3. Luxury travel makes a comeback As international and domestic travel begins to return to post-pandemic levels, leisure travellers are looking for luxury and resort properties to spend time with families or partners. Today, people are willing to pay more to stay at a nicer resort or hotel offering curated experiences and exceptional amenities. The luxury travel segment will see a further increase in demand in the coming year, as travelers were holding back on spending until they can travel safely again. Hotel groups are thus further investing in high-demand locations- in our case, we have theRadisson Collection, a collection of iconic properties inspired by the local lifestyle, united by bespoke design and curated experiences in key locations such as Bodrum and Riyadh.  

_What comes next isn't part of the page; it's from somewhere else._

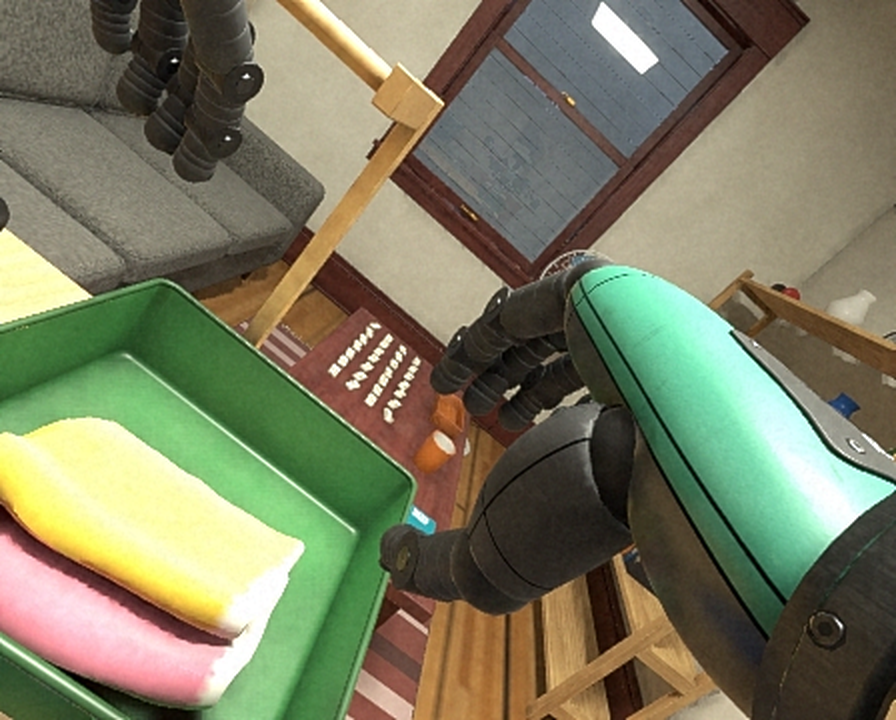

4. Hotel conversion continues to grow As a result of the COVID-19 pandemic, a stronger sense of community has been developed in the hospitality sector. For the past year, hotel conversions have been an important driver of growth across the globe, with leading hotel groups launching new brands to widen and diversify their offering. Radisson Hotel Group has, for example, launched a new brand, Radisson Individuals, to promote the distinctive character and personality of hotels, while maintaining the high service and quality standard of the group.  

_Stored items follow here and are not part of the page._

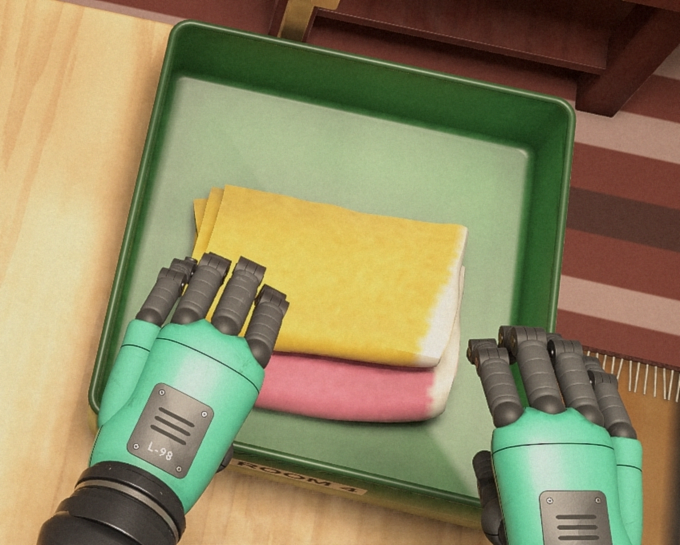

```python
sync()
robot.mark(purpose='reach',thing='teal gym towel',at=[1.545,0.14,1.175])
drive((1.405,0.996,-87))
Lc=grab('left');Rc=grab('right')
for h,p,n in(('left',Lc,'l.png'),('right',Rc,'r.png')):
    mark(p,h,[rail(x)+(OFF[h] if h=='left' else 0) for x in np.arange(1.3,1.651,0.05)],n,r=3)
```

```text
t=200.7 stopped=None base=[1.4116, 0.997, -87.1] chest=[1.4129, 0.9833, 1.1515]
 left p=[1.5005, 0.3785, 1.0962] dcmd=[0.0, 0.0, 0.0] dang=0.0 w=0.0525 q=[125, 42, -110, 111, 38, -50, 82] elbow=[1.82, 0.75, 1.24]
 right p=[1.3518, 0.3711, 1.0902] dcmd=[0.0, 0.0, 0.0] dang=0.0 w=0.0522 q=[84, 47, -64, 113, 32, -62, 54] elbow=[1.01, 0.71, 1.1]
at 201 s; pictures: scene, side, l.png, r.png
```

5. The rise of sustainable travel The pandemic has accelerated the attention on sustainability and responsible business, as well as the need for the hospitality industry to work together. Sustainable travel has become the future, and leading corporations have been announcing their plans to offset their carbon footprint, in line with global governmental efforts and drive best practices on responsible consumption on a hotel group level. An embodiment of driving sustainable efforts is Radisson, with the hotel group committing to “net zero” by 2050 and decarbonizing its business by setting ambitious emission reduction targets.  

The future of the hospitality sector is looking extremely promising with the GCC becoming a leading hub for international and domestic travel. Governments, corporations, and key stakeholders are uniting to ensure the region continues its steady growth, attracting new markets, and shaping the future of the travel industry.